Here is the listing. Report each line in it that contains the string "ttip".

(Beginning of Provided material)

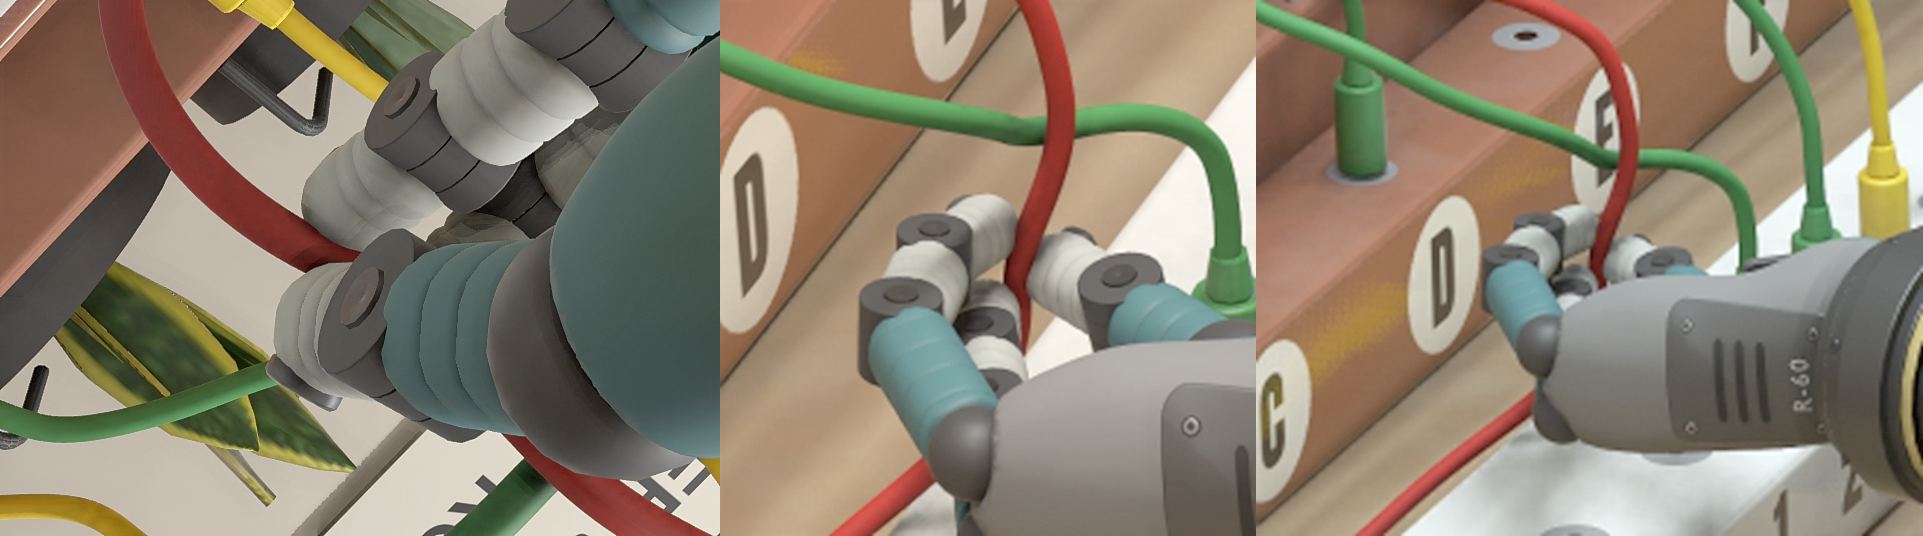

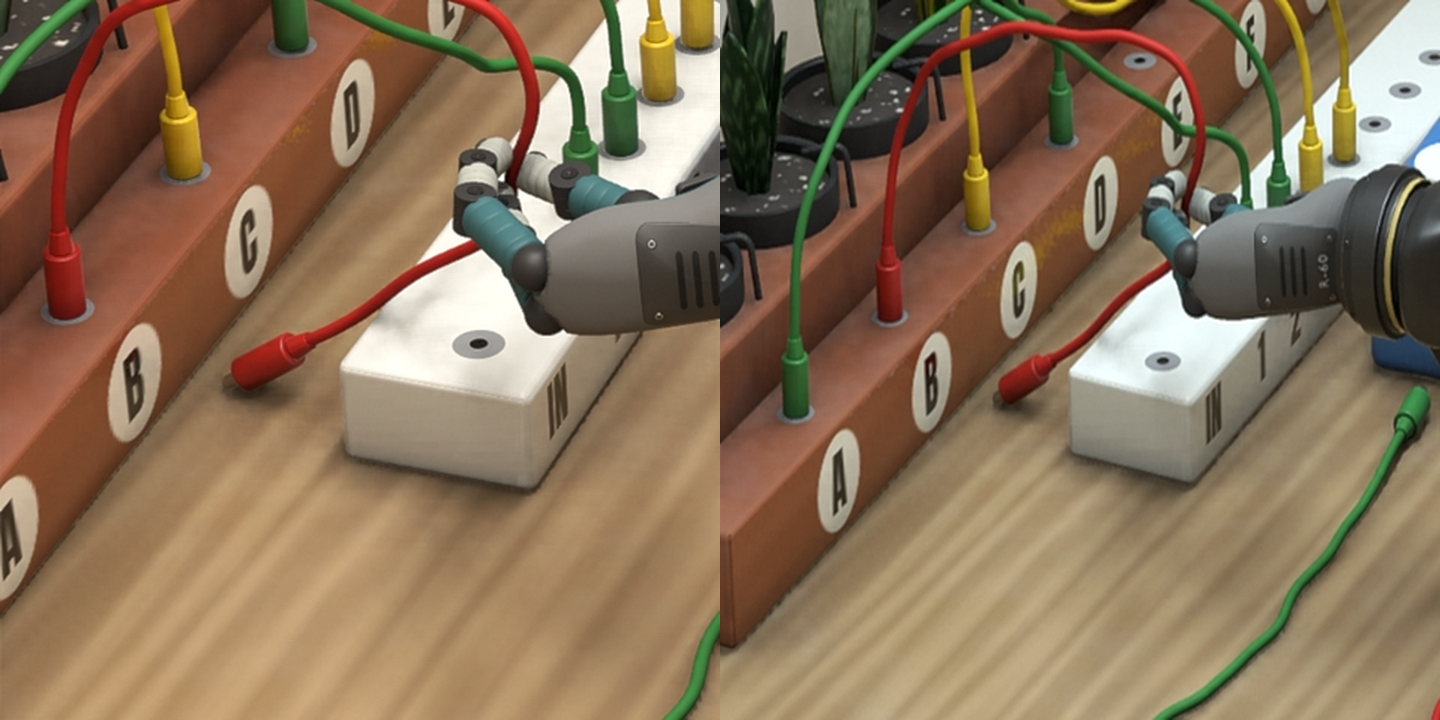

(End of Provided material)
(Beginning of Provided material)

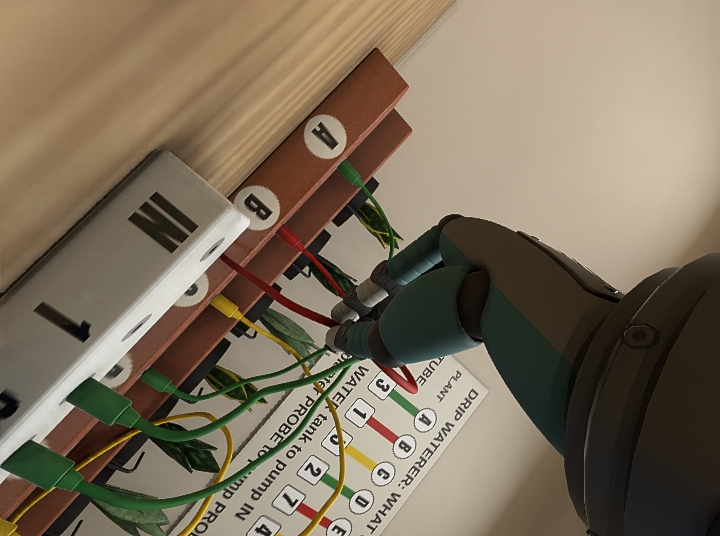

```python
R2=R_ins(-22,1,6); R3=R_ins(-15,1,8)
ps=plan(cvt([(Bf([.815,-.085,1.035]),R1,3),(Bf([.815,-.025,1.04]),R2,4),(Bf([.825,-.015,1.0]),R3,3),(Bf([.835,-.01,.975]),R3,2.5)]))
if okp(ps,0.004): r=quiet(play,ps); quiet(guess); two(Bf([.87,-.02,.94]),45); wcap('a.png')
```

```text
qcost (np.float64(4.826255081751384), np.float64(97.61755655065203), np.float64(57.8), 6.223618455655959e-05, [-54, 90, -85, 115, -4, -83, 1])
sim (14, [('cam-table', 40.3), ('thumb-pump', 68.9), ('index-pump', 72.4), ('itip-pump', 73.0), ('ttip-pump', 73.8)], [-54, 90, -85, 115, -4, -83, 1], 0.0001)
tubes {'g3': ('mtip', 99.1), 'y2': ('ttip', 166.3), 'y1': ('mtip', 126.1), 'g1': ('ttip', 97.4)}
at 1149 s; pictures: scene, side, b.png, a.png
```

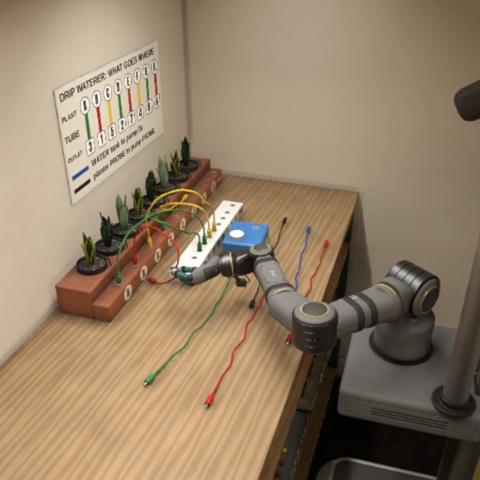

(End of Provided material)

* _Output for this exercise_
sim (14, [('cam-table', 40.3), ('thumb-pump', 68.9), ('index-pump', 72.4), ('itip-pump', 73.0), ('ttip-pump', 73.8)], [-54, 90, -85, 115, -4, -83, 1], 0.0001)
tubes {'g3': ('mtip', 99.1), 'y2': ('ttip', 166.3), 'y1': ('mtip', 126.1), 'g1': ('ttip', 97.4)}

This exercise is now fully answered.